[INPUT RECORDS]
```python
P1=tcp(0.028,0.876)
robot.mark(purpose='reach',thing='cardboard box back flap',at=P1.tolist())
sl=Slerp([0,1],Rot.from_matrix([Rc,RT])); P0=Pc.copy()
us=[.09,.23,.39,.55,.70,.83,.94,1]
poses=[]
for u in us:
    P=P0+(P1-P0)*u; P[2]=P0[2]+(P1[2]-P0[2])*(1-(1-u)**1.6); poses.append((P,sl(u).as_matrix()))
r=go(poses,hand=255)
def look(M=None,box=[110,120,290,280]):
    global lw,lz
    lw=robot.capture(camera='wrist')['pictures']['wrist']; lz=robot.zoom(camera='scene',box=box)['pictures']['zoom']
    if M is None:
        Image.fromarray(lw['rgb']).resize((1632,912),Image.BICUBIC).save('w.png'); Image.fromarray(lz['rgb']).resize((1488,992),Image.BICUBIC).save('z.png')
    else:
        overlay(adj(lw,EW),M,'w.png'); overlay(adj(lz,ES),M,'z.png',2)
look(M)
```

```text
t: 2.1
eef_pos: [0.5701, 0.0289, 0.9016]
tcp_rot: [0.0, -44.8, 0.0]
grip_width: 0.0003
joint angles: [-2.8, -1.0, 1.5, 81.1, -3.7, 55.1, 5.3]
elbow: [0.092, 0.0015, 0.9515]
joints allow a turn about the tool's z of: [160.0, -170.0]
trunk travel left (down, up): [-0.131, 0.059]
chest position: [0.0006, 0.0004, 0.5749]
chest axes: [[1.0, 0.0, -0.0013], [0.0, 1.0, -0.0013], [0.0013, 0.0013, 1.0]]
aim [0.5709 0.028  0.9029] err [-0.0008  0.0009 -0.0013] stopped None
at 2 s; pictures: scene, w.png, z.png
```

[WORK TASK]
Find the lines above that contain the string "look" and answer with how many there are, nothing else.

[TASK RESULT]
2